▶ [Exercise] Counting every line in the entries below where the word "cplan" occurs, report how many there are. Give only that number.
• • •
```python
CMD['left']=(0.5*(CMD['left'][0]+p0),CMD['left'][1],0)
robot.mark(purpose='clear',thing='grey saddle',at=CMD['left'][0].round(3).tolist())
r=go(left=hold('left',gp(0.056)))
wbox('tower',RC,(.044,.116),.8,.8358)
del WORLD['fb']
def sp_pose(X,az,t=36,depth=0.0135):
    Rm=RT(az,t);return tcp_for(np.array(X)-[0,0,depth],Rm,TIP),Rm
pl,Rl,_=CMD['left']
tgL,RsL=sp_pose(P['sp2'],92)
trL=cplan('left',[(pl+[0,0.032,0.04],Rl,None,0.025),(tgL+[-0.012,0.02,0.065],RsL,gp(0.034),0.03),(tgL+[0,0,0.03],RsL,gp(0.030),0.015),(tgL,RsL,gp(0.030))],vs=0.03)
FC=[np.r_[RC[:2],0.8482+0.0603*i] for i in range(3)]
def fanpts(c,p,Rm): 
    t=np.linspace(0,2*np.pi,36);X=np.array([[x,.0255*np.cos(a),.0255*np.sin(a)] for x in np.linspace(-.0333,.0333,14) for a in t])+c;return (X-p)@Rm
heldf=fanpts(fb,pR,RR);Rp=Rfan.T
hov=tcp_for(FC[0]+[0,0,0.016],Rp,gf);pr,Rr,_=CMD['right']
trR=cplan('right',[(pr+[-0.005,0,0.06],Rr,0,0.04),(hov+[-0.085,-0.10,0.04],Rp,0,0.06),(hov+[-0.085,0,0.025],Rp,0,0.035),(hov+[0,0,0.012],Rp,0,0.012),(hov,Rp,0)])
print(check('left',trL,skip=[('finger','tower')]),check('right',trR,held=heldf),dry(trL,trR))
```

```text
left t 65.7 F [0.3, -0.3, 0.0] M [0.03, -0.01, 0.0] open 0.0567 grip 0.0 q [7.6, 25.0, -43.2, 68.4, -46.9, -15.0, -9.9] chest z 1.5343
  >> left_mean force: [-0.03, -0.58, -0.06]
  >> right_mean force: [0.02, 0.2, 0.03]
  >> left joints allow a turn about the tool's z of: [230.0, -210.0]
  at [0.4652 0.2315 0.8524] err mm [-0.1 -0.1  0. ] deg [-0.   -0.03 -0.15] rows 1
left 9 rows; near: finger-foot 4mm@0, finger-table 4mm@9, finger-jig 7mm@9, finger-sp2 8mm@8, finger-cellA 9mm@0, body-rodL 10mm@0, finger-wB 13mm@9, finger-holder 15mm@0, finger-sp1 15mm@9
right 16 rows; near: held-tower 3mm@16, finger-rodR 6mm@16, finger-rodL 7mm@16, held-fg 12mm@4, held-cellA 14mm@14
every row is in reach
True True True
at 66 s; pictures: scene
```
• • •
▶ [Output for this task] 2